Google recently filed a patent for information retrieval based on historical data. According to Danny Wall, it has nothing to do with its "My Search History" feature, and everything to do with what factors will matter to how high your website will rank in Google's search engine. Many SEOs may need to do some serious rethinking of their strategies in the coming months.
If you're a big search engine geek like myself, then the latest news of Google's patent filing has probably been filling up a lot of your time. If you're just a normal person with a website, then you may not even know that Google has made a somewhat important patent filing, let alone know what it means to you and your website.
Now before I go any further, let me say that much of what I'm going to tell you is speculation based on what the filing says, and more than a little of my own testing and experience in the SEO field.
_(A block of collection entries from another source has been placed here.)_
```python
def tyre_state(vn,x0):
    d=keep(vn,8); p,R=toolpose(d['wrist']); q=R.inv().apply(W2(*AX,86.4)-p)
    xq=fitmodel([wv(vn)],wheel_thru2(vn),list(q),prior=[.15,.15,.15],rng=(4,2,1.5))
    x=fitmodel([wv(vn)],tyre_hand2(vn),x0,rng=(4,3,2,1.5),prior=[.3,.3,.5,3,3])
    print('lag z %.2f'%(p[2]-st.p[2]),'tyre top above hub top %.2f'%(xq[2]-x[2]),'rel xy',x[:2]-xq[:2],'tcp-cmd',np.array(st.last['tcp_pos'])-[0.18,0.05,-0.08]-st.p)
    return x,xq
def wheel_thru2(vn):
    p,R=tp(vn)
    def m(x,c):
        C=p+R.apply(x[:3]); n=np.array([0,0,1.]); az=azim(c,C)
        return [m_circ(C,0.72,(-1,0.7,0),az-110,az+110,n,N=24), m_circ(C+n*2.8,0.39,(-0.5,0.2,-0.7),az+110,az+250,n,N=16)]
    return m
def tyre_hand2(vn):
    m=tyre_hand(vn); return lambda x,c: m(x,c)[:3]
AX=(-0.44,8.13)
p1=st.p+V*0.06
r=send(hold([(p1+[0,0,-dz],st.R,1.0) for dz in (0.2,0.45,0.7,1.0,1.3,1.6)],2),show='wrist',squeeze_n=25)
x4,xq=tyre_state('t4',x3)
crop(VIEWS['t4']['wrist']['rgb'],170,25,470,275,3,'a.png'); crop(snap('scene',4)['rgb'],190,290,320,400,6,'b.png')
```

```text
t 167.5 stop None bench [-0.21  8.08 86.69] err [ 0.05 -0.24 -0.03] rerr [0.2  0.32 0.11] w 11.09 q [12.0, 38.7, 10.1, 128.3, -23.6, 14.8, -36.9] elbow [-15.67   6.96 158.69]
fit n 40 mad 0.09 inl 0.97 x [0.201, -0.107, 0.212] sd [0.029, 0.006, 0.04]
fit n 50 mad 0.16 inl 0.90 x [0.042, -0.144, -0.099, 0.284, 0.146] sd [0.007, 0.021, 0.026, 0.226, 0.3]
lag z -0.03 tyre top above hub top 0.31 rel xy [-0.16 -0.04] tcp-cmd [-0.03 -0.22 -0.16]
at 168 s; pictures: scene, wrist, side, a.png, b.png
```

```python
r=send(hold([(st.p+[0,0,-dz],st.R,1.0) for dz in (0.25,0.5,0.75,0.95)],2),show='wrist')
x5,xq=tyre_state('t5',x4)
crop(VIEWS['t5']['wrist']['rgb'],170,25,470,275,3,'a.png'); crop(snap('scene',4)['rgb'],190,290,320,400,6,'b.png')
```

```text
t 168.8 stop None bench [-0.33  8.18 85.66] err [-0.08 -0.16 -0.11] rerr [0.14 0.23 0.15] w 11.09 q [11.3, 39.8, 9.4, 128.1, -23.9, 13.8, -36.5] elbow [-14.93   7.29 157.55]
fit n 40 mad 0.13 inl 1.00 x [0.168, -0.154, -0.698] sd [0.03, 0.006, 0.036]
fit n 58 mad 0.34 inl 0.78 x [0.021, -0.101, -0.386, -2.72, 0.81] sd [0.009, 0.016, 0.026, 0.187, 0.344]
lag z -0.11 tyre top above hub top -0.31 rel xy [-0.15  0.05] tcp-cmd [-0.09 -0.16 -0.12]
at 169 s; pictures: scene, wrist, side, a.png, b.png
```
The Google filing (#20050071741 - Information Retrieval Based on Historical Data) is a rather long winded technical document, and what I'm going to do in this article is attempt to give it to you in layman's language, so you can grasp the overall concepts. I'm also going to limit this article to the "biggies," partially for space reasons and partially to keep this thing from becoming a long winded technical rant.
For starters, just by looking at the patent it becomes pretty obvious that Google is going to begin looking at history very closely. This includes the history of your website, the history of individual pages on your website, and the history of links to your website and pages within it. It will be using this "history" to help determine relevance. Now this doesn't automatically mean that a brand new website can't rank well when it's "new," but it does mean that things like how things grow and change over time will be very important to Google.
It also means that all of the folks using "content randomizers" in an effort to make Google think their sites are being changed frequently are in for a big surprise. Because Google will be maintaining your site's history, it won't take very many iterations of returning to your site before the randomizer brings back content very similar to what was already there many visits previous. You can be sure that any such attempts at "fooling" the search engine will be looked at very harshly.
Having said that, Google is letting it be known that content "freshness" is going to count very heavily. It is going to look for new content on existing pages along with new pages being created.